C3H/HeJSxJ

Stock number: 001824
Research areas: Mouse/Human Gene Homologs, Sensorineural Research

Development

This subline of C3H/HeJ was imported from Dr. David Sachs at NIH in 1990 when it was 31 generations removed from the founders he had received. Mice were sibling intercrossed for an additional 2 generations to re-derive and cryopreserve embryos.

Allele

Symbol: Pde6b^rd1
Name: retinal degeneration 1
MGI accession ID: MGI:1856373
Generation method: Spontaneous
Synonyms: rd; rodless retina; rd-1; rd1; Pdeb^rd1
Marker symbol: Pde6b
Marker name: phosphodiesterase 6B, cGMP, rod receptor, beta polypeptide
Chromosome: 5
Strain of origin: various
Molecular note: Two mutations have been identified in rd1 mice. A murine leukimia virus (Xmv-28) insertion in reverse orientation in intron 1 is found in all mouse strains with the rd1 phenotype.
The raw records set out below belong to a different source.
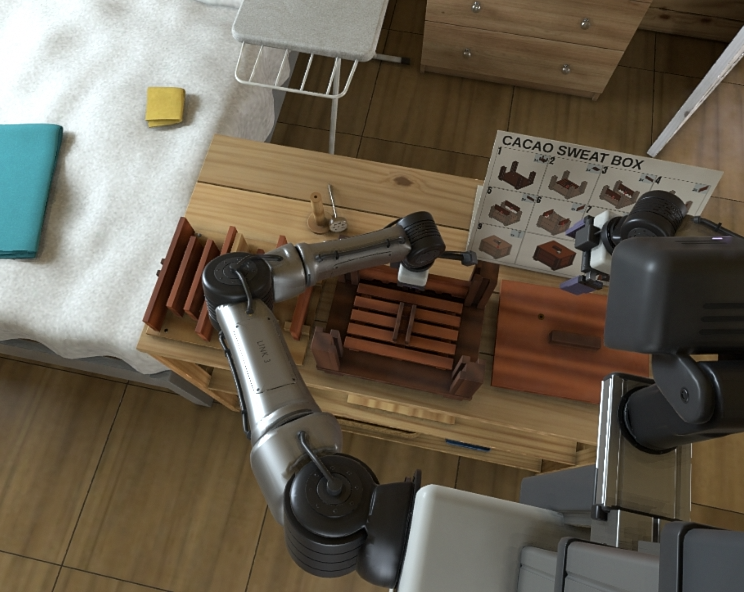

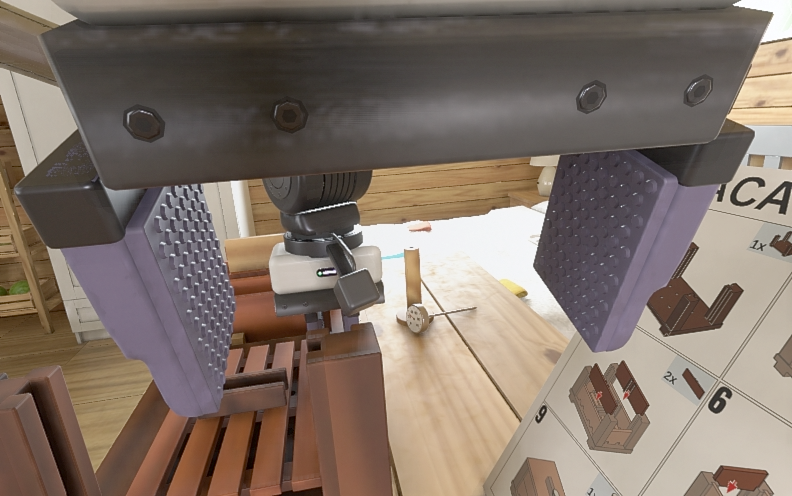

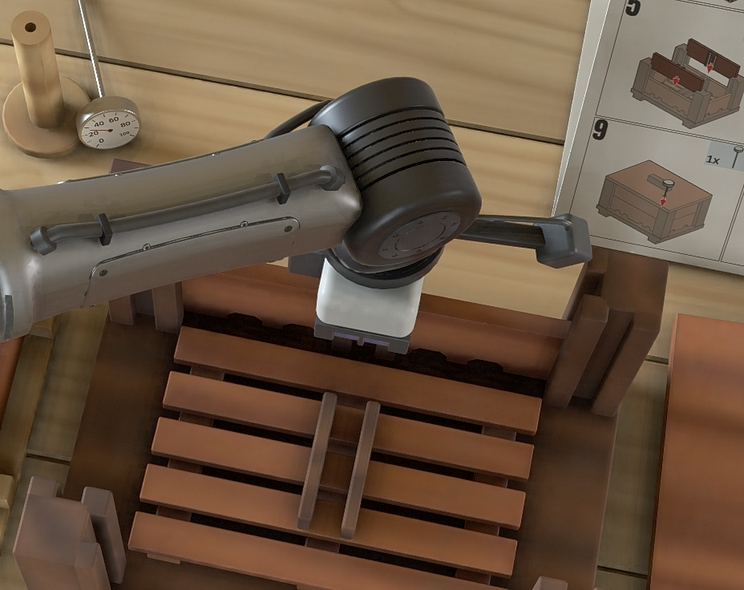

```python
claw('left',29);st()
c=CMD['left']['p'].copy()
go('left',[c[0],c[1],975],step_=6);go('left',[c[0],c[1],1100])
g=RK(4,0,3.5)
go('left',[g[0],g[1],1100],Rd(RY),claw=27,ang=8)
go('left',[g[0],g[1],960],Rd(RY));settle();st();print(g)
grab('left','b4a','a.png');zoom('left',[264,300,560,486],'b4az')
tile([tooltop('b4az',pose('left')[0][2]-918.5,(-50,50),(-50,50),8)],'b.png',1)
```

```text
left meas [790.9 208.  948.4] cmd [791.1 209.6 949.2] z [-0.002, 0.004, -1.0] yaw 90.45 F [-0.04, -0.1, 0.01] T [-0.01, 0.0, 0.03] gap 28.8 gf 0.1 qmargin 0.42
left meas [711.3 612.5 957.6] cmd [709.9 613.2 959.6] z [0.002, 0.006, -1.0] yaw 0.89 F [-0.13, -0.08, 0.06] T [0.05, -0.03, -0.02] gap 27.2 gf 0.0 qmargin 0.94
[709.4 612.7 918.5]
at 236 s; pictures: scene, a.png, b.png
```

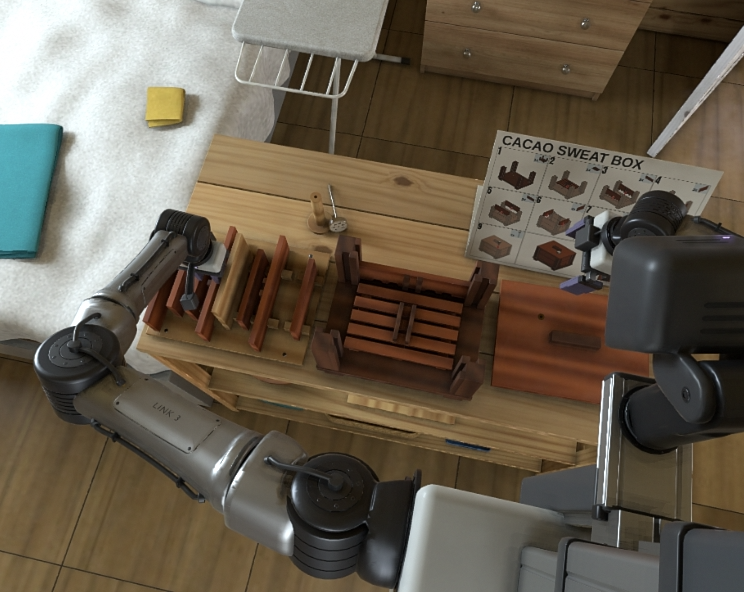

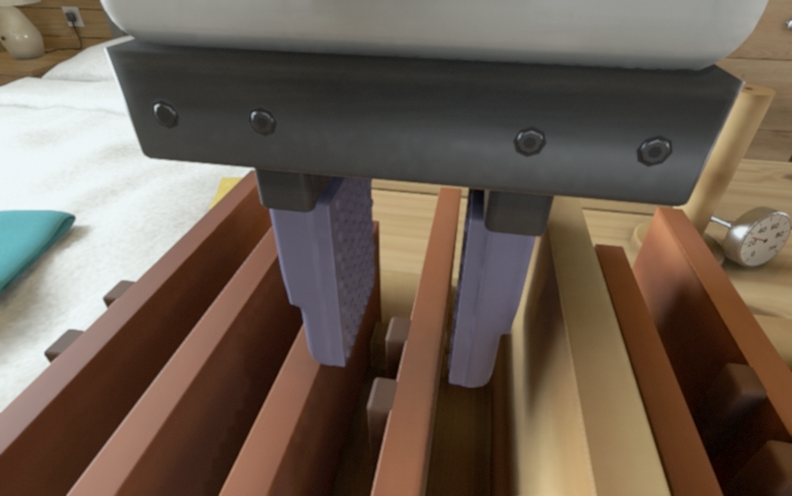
Further, a nonsense mutation (C-to-A transversion) in codon 347 that results in a truncation eliminating more than half of the predicted encoded protein, including the catalytic domain, has been identified in all rd1 strains of mice. A specific degradation of mutant transcript during or after pre-mRNA splicing is suggested.
General note: The following inbred strains are known to be homozygous for Pde6b: C3H sublines, CBA/J, FVB/NJ, PL/J, SB, SJL/J, and SWR/J.